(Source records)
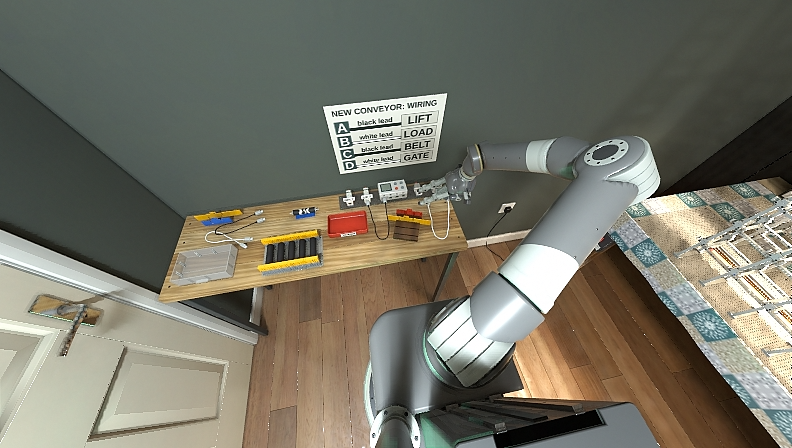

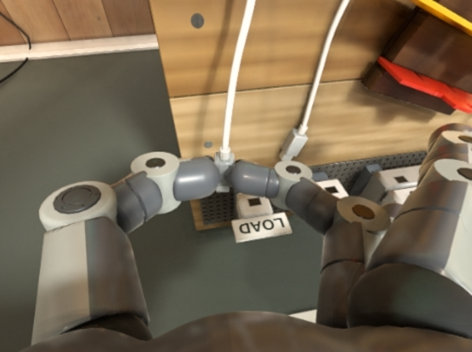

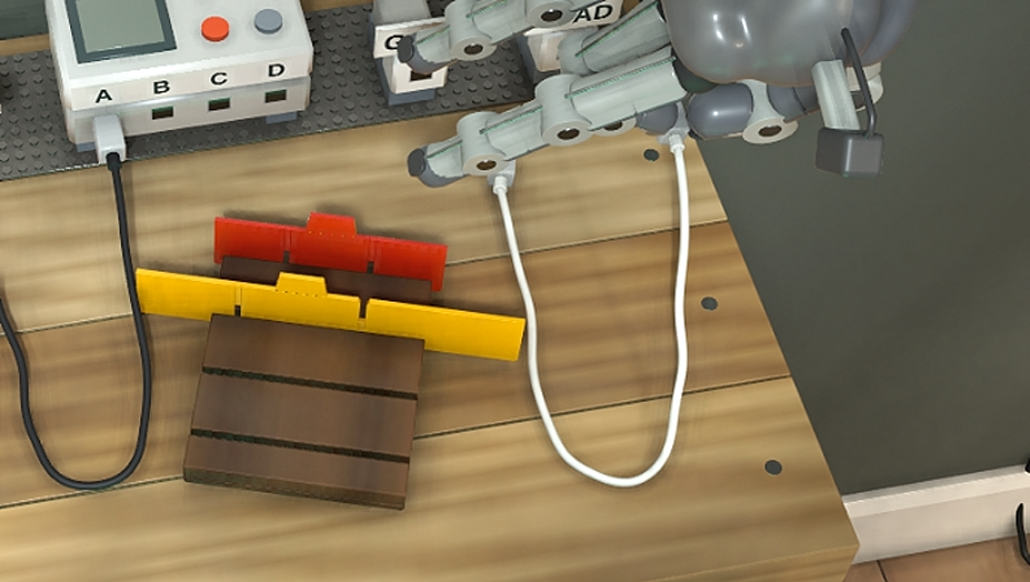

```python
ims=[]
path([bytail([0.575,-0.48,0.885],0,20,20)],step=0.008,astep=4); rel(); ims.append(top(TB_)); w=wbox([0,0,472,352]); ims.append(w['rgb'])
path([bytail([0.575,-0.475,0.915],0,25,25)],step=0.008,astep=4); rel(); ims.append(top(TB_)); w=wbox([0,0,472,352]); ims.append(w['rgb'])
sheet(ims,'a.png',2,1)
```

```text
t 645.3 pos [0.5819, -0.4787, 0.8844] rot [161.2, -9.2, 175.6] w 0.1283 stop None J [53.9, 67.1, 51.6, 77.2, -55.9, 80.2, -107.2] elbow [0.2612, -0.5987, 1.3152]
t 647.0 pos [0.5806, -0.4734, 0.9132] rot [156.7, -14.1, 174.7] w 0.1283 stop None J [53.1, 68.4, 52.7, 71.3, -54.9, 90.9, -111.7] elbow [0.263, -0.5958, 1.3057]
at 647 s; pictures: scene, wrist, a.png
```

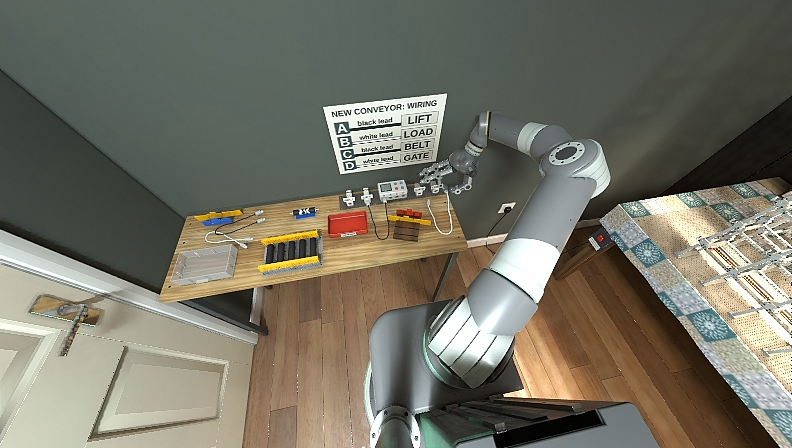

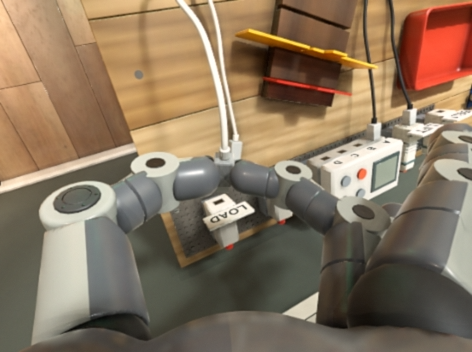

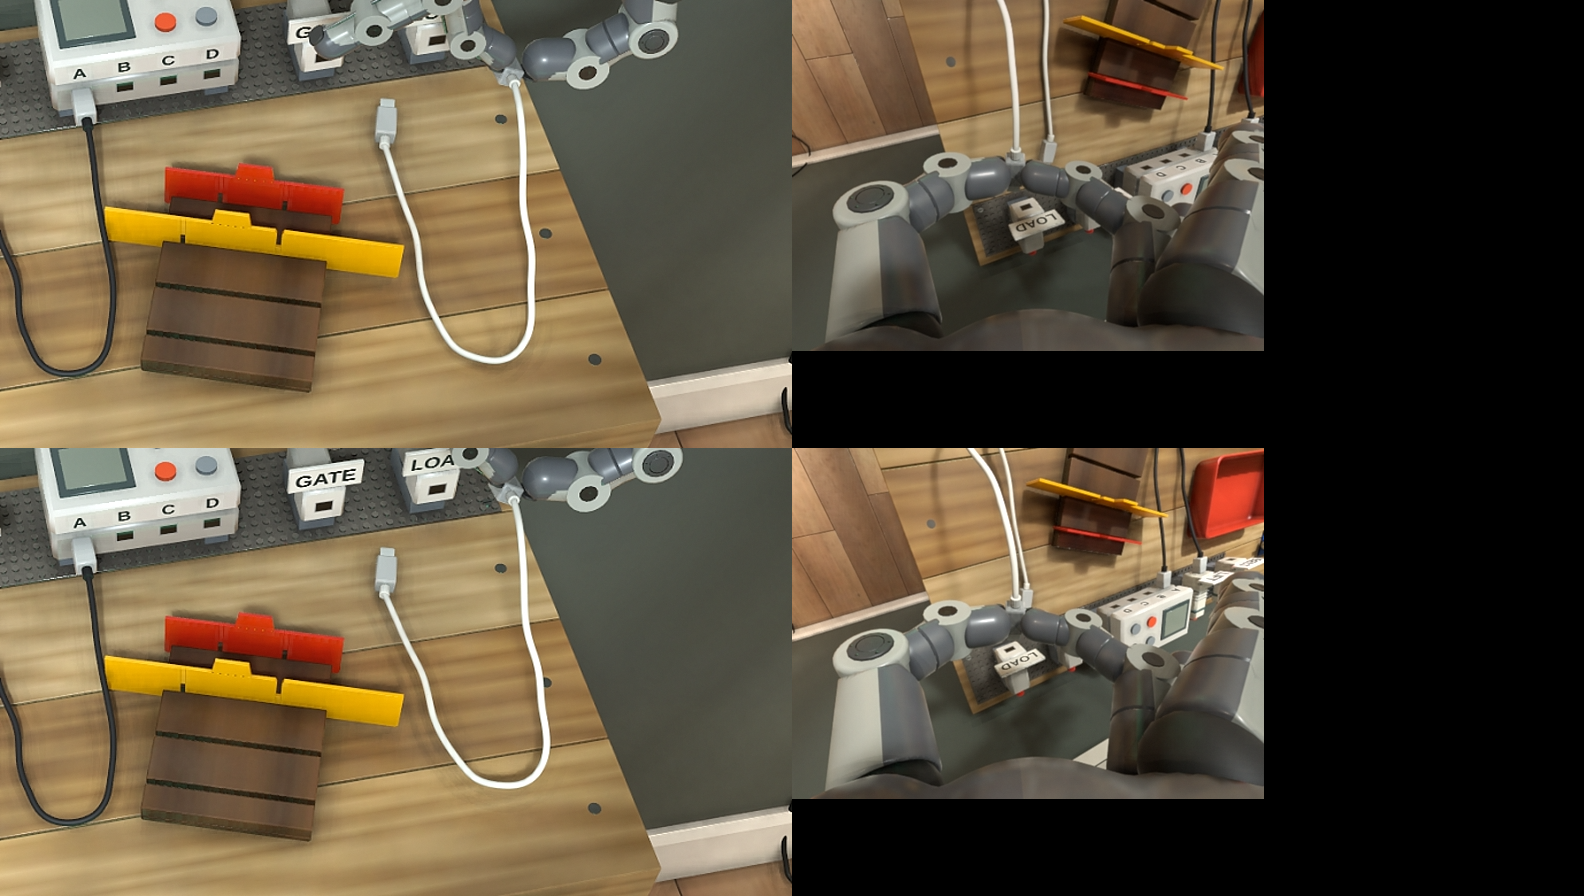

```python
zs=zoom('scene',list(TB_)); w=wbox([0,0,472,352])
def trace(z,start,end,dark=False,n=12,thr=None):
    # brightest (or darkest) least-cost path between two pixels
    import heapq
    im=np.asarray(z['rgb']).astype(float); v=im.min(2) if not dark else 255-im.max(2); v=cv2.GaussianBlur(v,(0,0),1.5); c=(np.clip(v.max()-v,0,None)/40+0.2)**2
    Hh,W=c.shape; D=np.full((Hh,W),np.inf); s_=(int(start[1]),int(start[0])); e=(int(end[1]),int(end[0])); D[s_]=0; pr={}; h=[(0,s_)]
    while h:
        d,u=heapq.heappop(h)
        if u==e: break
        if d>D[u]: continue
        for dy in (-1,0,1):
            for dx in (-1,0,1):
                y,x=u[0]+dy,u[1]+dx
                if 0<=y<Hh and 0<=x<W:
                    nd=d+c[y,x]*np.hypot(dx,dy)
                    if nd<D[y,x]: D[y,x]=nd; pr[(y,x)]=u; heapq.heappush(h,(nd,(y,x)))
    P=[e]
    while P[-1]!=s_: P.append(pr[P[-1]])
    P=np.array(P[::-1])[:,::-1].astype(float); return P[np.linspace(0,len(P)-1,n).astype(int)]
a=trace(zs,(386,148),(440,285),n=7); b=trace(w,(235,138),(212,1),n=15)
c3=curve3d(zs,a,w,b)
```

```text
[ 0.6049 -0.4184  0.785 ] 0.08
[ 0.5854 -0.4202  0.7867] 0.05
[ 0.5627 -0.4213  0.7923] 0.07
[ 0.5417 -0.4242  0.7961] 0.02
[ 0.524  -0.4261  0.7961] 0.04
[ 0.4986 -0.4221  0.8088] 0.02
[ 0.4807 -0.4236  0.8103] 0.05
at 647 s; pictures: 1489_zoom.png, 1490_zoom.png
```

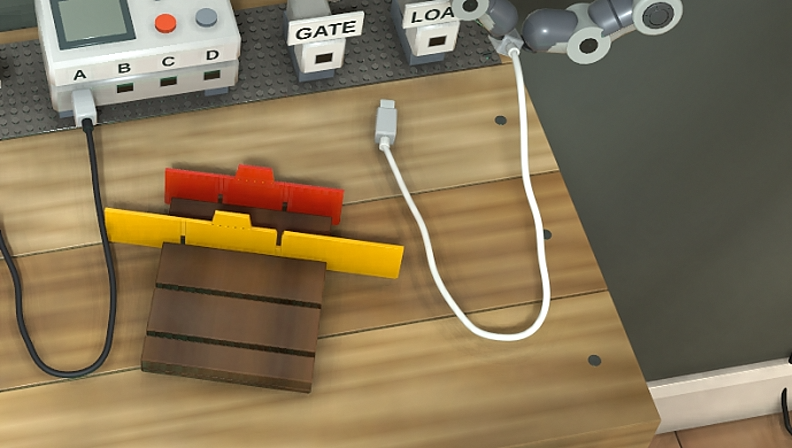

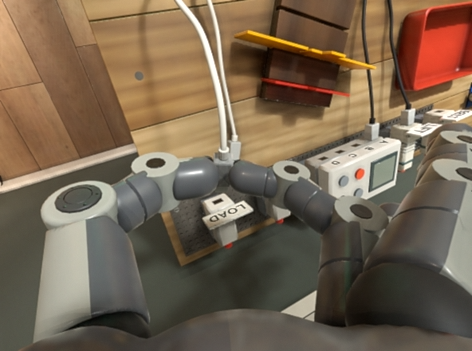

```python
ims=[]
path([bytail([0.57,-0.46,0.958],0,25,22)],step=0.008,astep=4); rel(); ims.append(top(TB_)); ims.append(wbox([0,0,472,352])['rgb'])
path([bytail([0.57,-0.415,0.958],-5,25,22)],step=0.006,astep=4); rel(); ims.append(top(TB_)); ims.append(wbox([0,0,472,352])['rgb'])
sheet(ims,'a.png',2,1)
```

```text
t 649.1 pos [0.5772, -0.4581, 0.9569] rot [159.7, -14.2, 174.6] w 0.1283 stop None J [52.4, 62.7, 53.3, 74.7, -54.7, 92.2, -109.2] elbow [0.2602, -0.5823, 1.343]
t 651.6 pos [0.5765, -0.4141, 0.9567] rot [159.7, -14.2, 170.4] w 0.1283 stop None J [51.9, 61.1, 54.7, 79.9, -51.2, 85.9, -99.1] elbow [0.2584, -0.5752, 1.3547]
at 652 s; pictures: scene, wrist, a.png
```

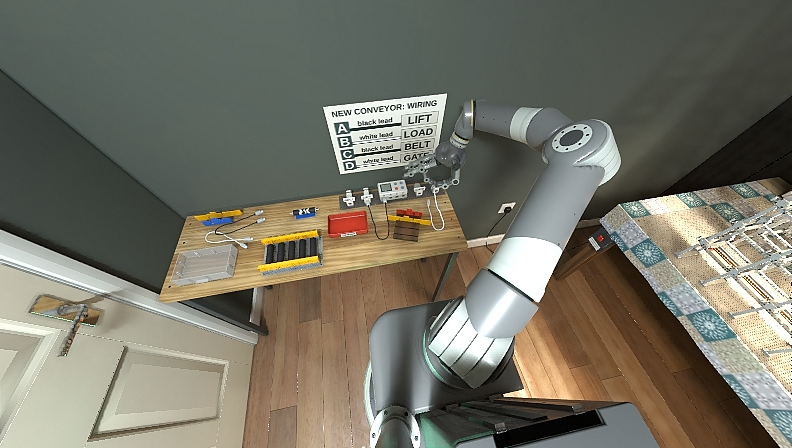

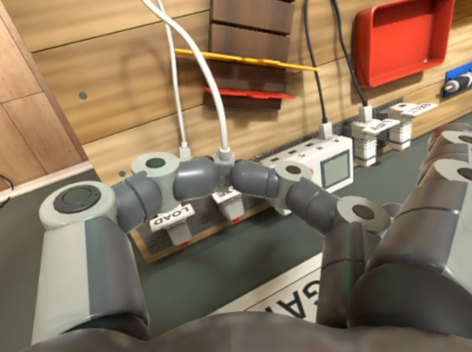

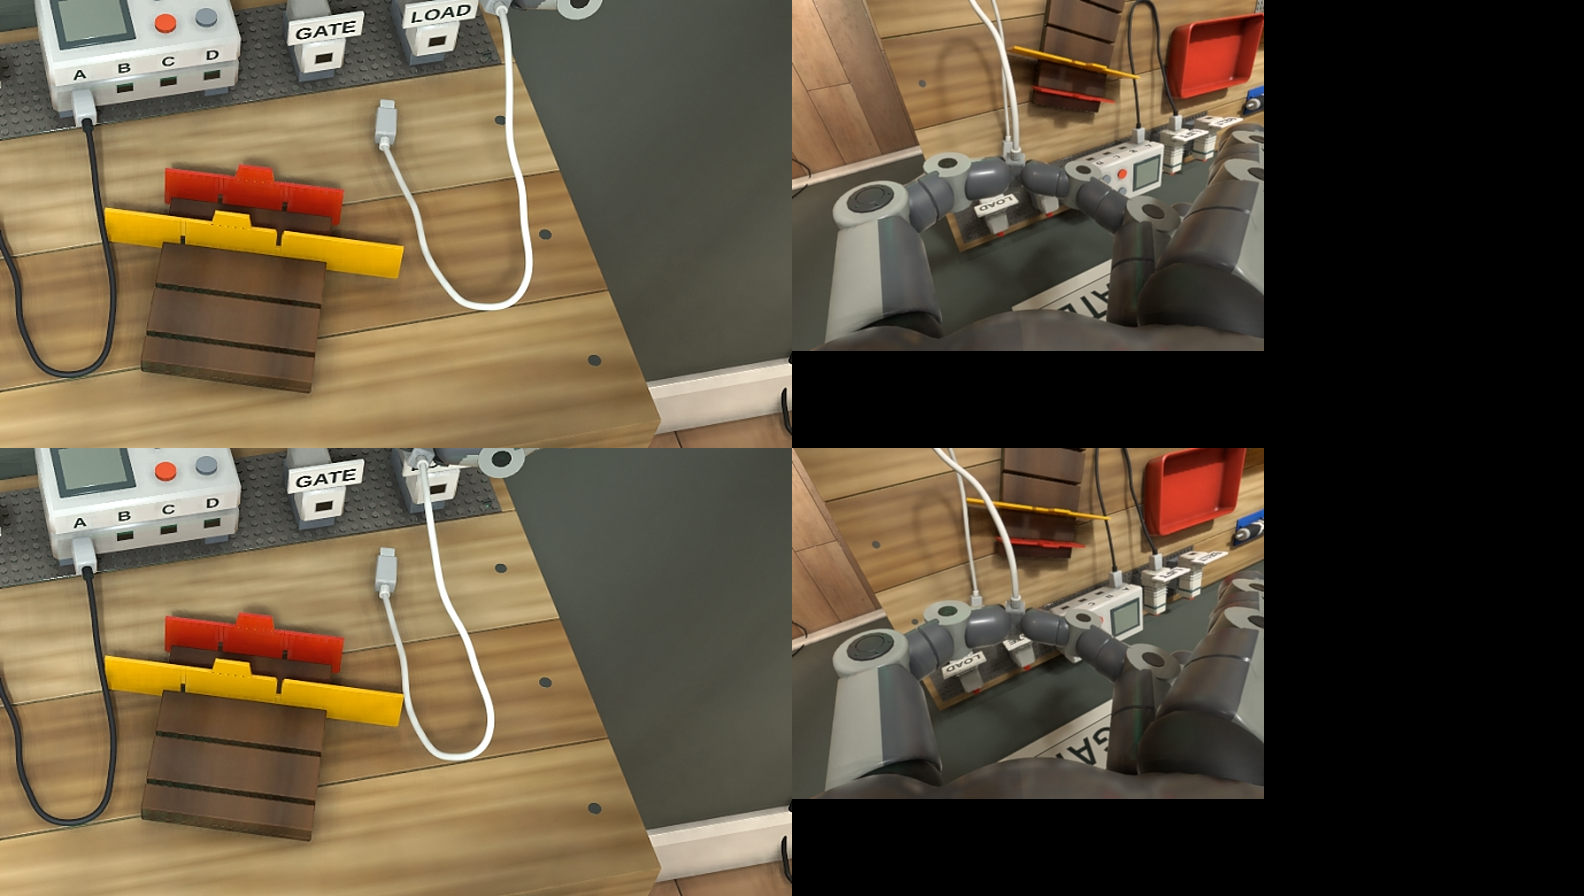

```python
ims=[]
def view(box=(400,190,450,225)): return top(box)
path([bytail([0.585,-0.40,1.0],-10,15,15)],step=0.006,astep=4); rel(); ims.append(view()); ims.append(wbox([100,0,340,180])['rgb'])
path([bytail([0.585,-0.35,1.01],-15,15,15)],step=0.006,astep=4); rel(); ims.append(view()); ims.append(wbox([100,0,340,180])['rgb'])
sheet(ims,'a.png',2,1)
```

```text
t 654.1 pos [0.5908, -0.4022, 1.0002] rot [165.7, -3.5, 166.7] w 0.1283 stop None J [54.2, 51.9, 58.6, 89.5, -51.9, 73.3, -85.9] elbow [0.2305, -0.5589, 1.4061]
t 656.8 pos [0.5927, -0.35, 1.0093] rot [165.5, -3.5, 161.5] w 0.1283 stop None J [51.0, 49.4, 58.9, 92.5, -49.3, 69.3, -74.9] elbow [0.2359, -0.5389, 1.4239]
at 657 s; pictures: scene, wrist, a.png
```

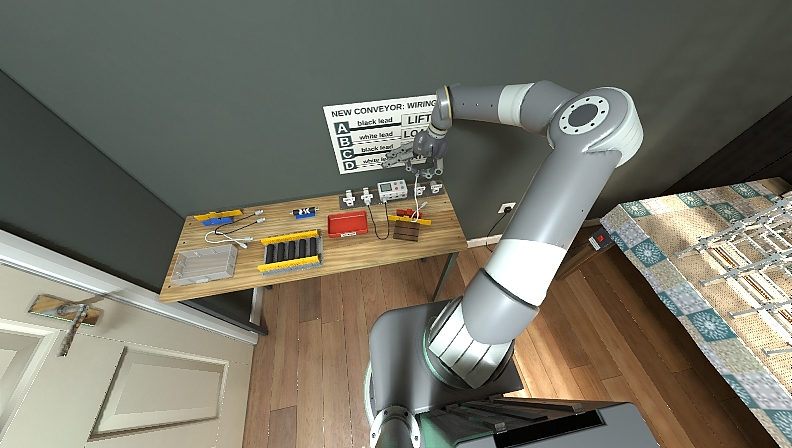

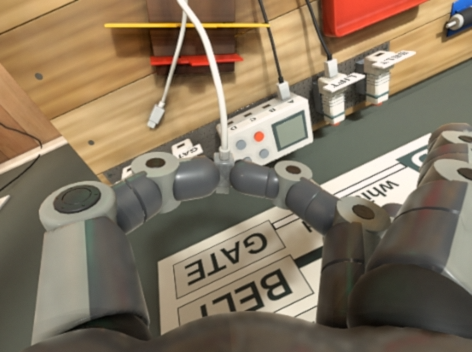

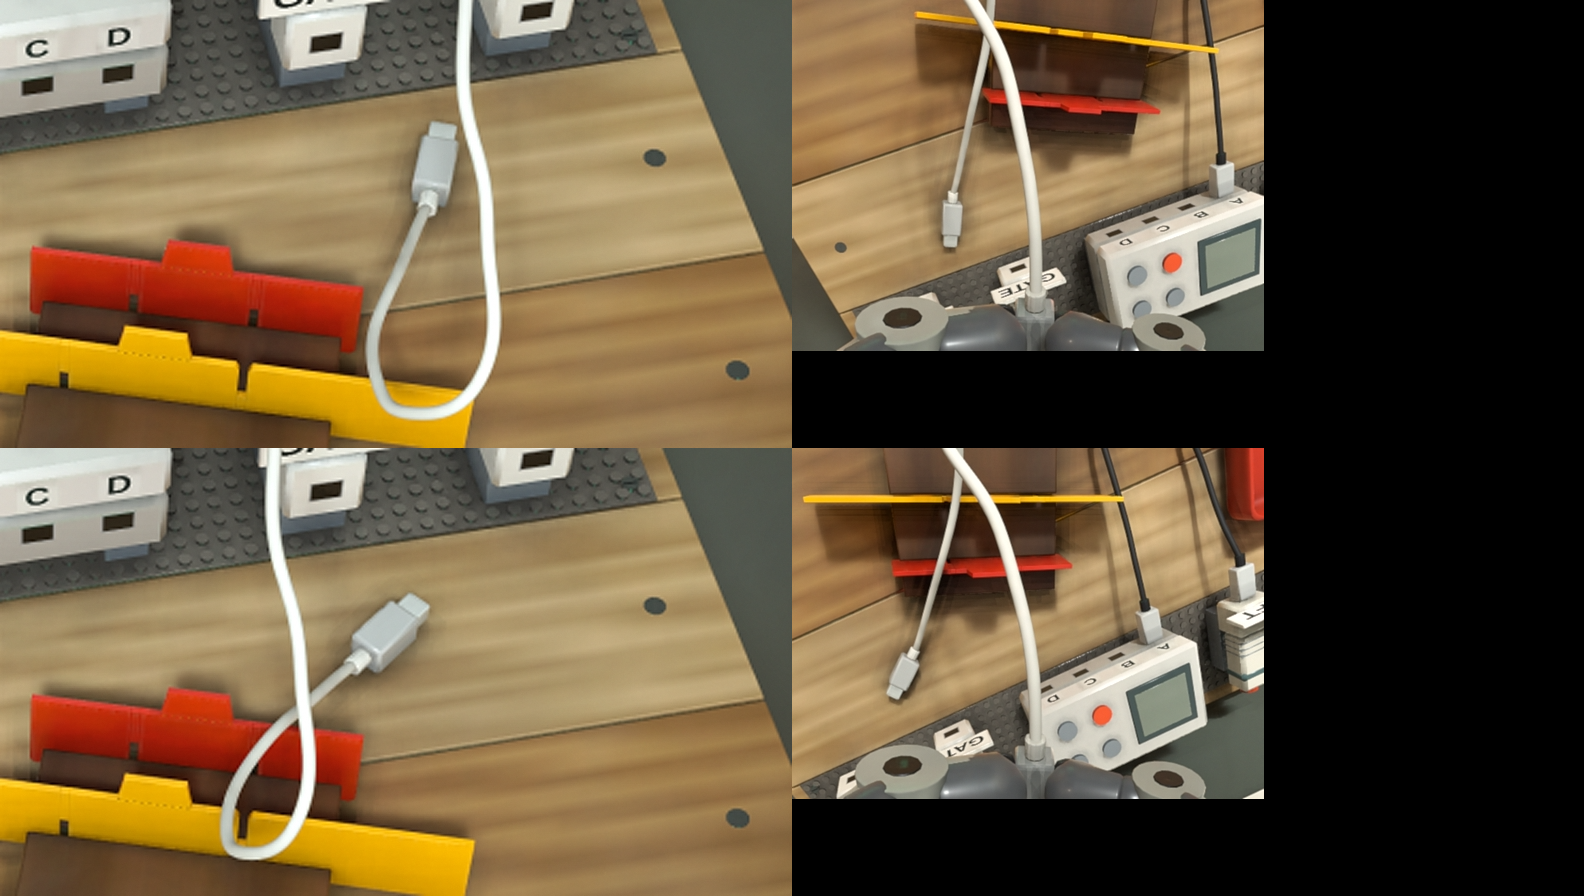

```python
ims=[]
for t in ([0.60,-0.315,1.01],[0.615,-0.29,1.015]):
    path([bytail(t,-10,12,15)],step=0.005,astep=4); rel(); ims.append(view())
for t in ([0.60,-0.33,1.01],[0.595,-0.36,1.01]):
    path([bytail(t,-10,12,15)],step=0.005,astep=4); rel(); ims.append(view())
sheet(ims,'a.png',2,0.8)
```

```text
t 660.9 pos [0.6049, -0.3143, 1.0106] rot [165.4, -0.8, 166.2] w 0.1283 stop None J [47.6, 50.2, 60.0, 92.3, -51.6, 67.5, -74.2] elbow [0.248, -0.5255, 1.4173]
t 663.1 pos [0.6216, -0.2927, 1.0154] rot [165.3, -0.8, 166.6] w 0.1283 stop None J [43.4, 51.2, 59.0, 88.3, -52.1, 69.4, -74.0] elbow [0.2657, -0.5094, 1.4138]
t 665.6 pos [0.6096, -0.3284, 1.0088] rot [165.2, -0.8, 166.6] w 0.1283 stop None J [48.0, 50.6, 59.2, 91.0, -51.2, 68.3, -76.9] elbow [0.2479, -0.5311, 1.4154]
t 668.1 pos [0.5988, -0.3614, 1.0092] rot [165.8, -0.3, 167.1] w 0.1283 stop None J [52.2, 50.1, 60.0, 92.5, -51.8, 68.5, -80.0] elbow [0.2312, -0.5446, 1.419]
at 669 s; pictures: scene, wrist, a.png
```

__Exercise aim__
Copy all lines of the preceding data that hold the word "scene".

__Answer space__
at 647 s; pictures: scene, wrist, a.png
zs=zoom('scene',list(TB_)); w=wbox([0,0,472,352])
at 652 s; pictures: scene, wrist, a.png
at 657 s; pictures: scene, wrist, a.png
at 669 s; pictures: scene, wrist, a.png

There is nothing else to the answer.